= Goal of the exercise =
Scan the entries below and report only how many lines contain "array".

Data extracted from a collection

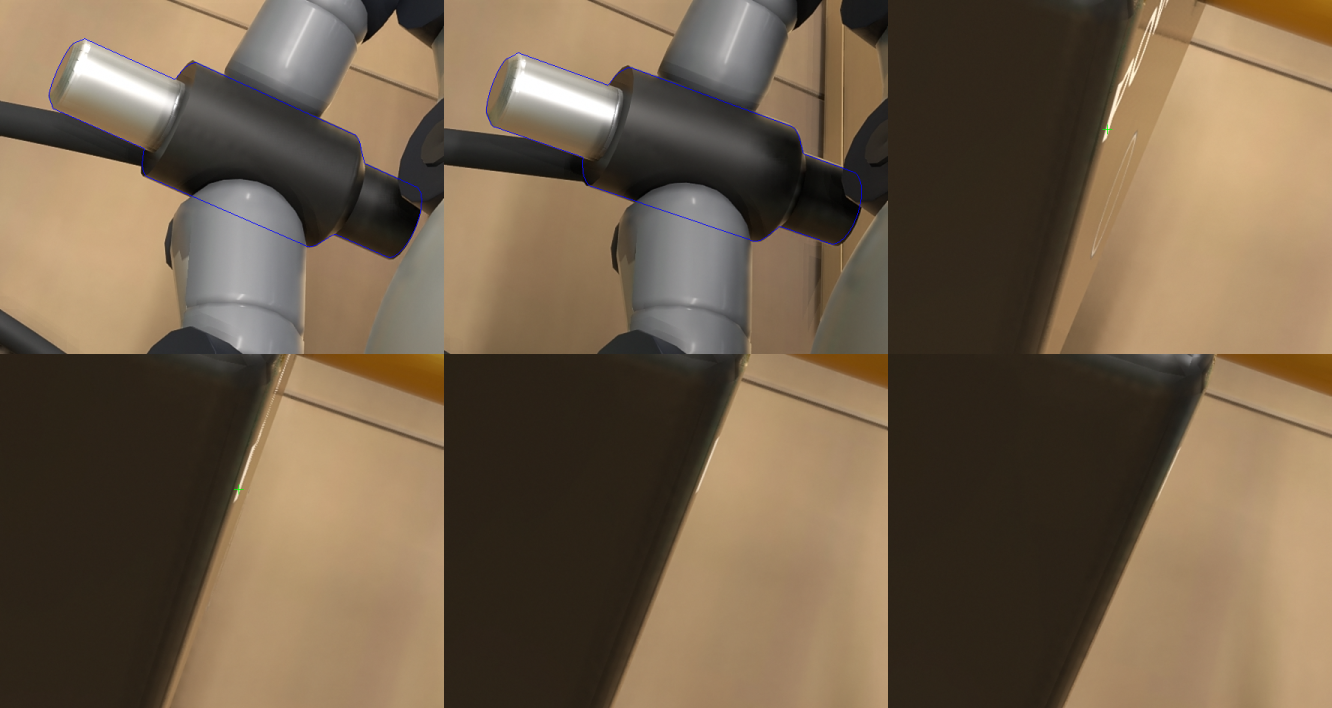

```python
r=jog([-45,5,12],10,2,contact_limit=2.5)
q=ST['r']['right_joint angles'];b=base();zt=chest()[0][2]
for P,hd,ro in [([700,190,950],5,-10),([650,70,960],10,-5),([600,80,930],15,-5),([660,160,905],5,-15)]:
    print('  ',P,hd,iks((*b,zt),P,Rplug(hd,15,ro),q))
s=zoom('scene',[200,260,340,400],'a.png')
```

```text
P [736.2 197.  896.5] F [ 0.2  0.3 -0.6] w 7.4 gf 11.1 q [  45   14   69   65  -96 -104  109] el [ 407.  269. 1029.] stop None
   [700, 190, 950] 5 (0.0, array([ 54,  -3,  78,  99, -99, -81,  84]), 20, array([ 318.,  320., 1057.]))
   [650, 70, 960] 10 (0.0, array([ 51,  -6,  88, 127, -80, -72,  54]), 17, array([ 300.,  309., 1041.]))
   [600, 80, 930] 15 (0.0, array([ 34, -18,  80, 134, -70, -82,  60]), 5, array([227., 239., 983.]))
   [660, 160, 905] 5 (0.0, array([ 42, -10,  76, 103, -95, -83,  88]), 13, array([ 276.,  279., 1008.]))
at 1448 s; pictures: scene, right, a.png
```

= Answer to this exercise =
4